Ga naar de inhoud

Kwalitatief onderzoek

Het Mulier Instituut gebruikt kwalitatieve methoden om onderzoeksvragen te beantwoorden. Kwalitatieve methoden lenen zich goed voor ‘hoe’-, ‘wat’- en ‘waarom’-vragen en zijn daarmee zeer geschikt om onderwerpen te verkennen of juist verder uit te diepen.

Vormen van kwalitatief onderzoek

We hebben veel expertise in uiteenlopende kwalitatieve methoden van dataverzameling en data-analyse. De precieze vorm die we inzetten, hangt af van de onderzoeksvraag. Methoden die we veel gebruiken zijn:

  • individuele interviews, variërend van semigestructureerd tot open/narratief (biografische verhalen);
  • groepsinterviews, waarbij het ook gaat om de discussie en interactie tussen deelnemers;
  • open vragen (toevoegen) in een vragenlijst, waarbij respondenten een toelichting in eigen woorden kunnen geven;
  • (participerende) observaties om te bestuderen wat er in de praktijk gebeurt;
  • participatief actieonderzoek, waarin onderzoekers het onderzoek vormgeven en uitvoeren samen met mensen over wie het onderzoek gaat;
  • inhoudsanalyse van teksten, zoals (beleids)documenten en mediaberichtgeving.

Wat voor informatie levert kwalitatief onderzoek op?
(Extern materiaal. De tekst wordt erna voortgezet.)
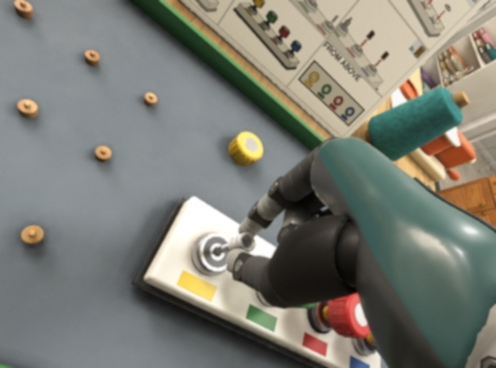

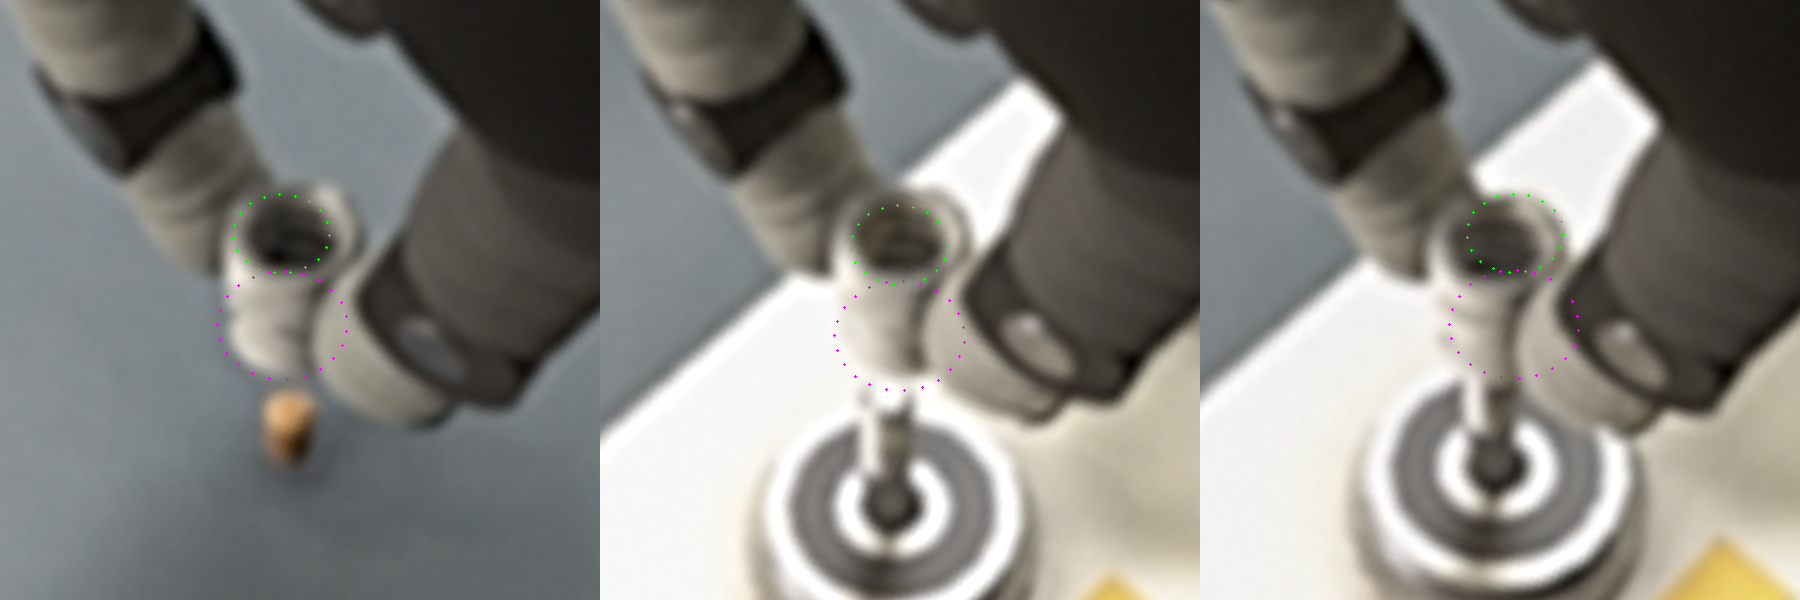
Kwalitatief onderzoek geeft informatie die niet goed in cijfers te vangen is. Denk aan het duiden van meningen, ervaringen, zingeving en verklaringen. Of aan inzicht in spanningsvelden, de meerduidigheid en gelaagdheid van betekenissen en de complexiteit van de dagelijkse praktijk.

In monitoring- en evaluatiestudies kunnen kwalitatief en kwantitatief onderzoek elkaar versterken. Zo kan kwalitatief onderzoek inzicht geven in achterliggende processen en kunnen citaten meer kleur en betekenis geven aan cijfers.

Wanneer is kwalitatief onderzoek geschikt?

Enkele voorbeelden van sportonderwerpen waar kwalitatief onderzoek goed bij past:

  • betekenissen van sportdeelname en ervaren stimulansen of belemmeringen, vooral onder groepen mensen die met vragenlijsten lastiger bereikbaar zijn, zoals kinderen of mensen die de Nederlandse taal niet goed machtig zijn;
  • ontwikkeling en evaluatie van sport- en beweegaanbod (wensen, behoeften en succes- en faalfactoren);
  • processen van samenwerking tussen organisaties in de sport en andere domeinen;
  • nader invulling geven aan en vormgeven van nieuwe sportaccommodaties.